I admire Sergeant Alvin York because he was a very brave soldier. Even though he was unsure about going to fight in the war. He did what God wanted him to do. He accepted the fact that God wanted him to be a soldier. He proved to be the greatest soldier ever because he never gave up, he fought for his country until the end.


Peace Time Awards 

Charles A. Lindbergh


A twenty-five year old man named Charles A. Lindbergh was a careful and adventurous man. He learned to fly, then found work as a barn stormer and daredevil. He conceived his Atlantic flight while flying the mails between St. Louis and Chicago. Airmail was a dangerous job but after a few years, Lindbergh said it was fairly easy. He insisted that the cockpit be located behind the oversized fuel tanks. It meant  that if he crashed, he wouldn’t crash between the engine and the fuel tanks. 

His physical courage was coupled with a native sense for mechanical things and an awesome determination for thorough preparation once he decided upon a project. He was the first man in world history to fly over the Atlantic Ocean non-stop and land in Paris. His plane was almost just gasoline tanks. Sometimes the windows would ice up, so he had to stick his head out of the plane to see. With no radar, full tanks of fuel and just him in the plane, made it over the Atlantic Ocean. He is called, ”The Lone Eagle”, because he accomplished that feat by himself, but still he did it for his country. 

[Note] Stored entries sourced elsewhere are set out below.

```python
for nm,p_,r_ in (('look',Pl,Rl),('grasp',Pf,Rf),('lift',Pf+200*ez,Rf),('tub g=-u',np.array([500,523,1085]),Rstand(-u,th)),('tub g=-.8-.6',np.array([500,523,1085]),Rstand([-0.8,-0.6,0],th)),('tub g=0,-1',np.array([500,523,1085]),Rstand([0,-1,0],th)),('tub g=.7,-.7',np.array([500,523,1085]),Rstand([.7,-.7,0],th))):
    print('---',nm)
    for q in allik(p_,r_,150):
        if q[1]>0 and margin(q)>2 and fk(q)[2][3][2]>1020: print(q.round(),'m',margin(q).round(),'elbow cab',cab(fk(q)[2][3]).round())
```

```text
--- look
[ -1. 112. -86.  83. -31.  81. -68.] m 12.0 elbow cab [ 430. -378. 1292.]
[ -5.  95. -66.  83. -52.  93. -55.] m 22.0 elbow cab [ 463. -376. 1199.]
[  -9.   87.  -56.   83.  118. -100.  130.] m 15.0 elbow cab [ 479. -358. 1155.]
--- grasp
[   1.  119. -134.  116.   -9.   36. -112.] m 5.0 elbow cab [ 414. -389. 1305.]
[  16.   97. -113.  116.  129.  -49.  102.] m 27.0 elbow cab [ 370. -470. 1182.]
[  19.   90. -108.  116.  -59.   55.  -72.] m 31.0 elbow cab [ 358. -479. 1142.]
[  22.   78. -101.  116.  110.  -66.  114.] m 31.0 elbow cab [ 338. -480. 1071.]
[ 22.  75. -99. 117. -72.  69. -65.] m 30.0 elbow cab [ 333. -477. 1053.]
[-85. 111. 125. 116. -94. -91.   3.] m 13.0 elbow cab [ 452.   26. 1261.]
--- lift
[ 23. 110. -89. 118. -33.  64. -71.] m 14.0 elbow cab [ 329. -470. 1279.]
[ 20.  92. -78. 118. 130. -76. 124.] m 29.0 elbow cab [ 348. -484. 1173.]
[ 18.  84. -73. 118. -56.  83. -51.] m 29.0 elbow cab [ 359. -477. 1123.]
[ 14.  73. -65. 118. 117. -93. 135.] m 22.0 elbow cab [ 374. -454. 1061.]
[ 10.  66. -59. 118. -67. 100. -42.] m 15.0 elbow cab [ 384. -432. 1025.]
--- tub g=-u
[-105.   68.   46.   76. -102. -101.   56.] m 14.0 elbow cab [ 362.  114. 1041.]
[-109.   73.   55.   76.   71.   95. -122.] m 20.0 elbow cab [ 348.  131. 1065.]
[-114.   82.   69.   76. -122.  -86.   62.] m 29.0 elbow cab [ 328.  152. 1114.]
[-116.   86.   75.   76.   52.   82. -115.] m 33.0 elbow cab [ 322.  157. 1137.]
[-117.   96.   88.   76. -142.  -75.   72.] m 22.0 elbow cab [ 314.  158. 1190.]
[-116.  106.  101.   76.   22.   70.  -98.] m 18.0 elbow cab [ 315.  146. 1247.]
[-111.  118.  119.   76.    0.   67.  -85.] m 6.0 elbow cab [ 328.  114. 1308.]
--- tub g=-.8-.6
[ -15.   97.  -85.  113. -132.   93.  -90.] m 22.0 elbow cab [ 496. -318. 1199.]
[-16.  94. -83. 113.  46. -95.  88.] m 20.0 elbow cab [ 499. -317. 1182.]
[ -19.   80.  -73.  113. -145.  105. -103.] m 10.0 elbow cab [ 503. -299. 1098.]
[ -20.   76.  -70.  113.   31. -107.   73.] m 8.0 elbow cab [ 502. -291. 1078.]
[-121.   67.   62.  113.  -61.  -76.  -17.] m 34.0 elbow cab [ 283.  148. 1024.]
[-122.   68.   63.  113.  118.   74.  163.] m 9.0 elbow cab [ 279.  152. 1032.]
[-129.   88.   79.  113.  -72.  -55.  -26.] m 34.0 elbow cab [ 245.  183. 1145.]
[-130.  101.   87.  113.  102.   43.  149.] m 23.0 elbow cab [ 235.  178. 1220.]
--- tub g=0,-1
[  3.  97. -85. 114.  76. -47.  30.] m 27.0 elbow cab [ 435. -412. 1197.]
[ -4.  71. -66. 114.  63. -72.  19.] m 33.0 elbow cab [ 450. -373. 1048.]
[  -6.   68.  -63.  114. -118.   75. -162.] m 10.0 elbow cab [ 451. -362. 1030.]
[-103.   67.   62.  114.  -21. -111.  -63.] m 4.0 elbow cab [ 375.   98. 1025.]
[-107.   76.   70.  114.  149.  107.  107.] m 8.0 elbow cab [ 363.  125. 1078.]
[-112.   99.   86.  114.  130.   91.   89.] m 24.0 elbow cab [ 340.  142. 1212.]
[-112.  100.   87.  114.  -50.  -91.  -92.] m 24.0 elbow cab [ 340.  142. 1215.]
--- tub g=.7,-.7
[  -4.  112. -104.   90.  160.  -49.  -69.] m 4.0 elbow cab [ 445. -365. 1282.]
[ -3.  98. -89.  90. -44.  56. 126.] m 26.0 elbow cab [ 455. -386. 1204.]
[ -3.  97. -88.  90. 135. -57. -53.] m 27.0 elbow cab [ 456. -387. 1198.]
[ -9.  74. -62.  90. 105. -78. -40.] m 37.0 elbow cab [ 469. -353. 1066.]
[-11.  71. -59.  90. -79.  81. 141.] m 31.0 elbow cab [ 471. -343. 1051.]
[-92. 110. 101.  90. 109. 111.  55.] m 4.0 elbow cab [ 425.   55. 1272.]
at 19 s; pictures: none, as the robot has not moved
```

I picked Charles A. Lindbergh because he wasn’t in the Air Force and was not in anything but flying. His dream was to fly so he did what he loved and still got the Medal Of Honor. It was a Special Medal Of Honor for the unique quality of his achievement. Lindbergh had the courage to do what he did knowing that he might not make it, but he still did it. He later joined the army long enough to gain some experience in its relatively powerful planes. His life was always fixed around planes and that showed how much he loved to play with and fly with planes. His feat of courage inspired generations of Americans to have the courage to dream and work for goals. Charles A. Lindbergh was a great man and I think he was a person who deserved the Medal Of Honor.

 

William "Billy" Mitchell


I chose this person because he showed a great deal of courage.  Billy Mitchell served in Cuba and the Philippines, and in 1901 was attached to the Signal Corps. He then was sent to the general staff. Then he was sent to the aviation section of the Signal Corps in 1915. The United States entered WWI, and Mitchell learned how to fly an airplane. He became Air Commander.  General Mitchell was ready for war. He took the biggest challenge of all. He flew over enemy lines. He also took another risk at war. General Mitchell led a bombing force in an air strike. He tried to bomb the Germans’ homeland but it got cut short, and in March, 1919, he went back to his home to become chief of Air Service. 

Billy Mitchell then resigned from the army and retired. He continued to promote air power and to tell people of the danger of other nations, mainly Japan. He then hypothesized a possible attack by Japanese who would let bombs down on Pearl Harbor. He died in January, 1926, and in early December, 1941, the Japanese attacked Pearl Harbor. So, I guess he was right.  

Mitchell had hypothesized a lot of things about air power but was ignored by the high military command before he died. In 1946, a Special Medal of Honor was given to Mitchell’s son by General Carl Spaataz, Chief of Staff. Billy Mitchell deserved the Medal of Honor because he correctly predicted the importance of air power in incoming wars. I think he deserved the Medal because he was a smart man and he tried to warn people but they did not listen to him. At least he tried. That is why he deserves the Special Medal.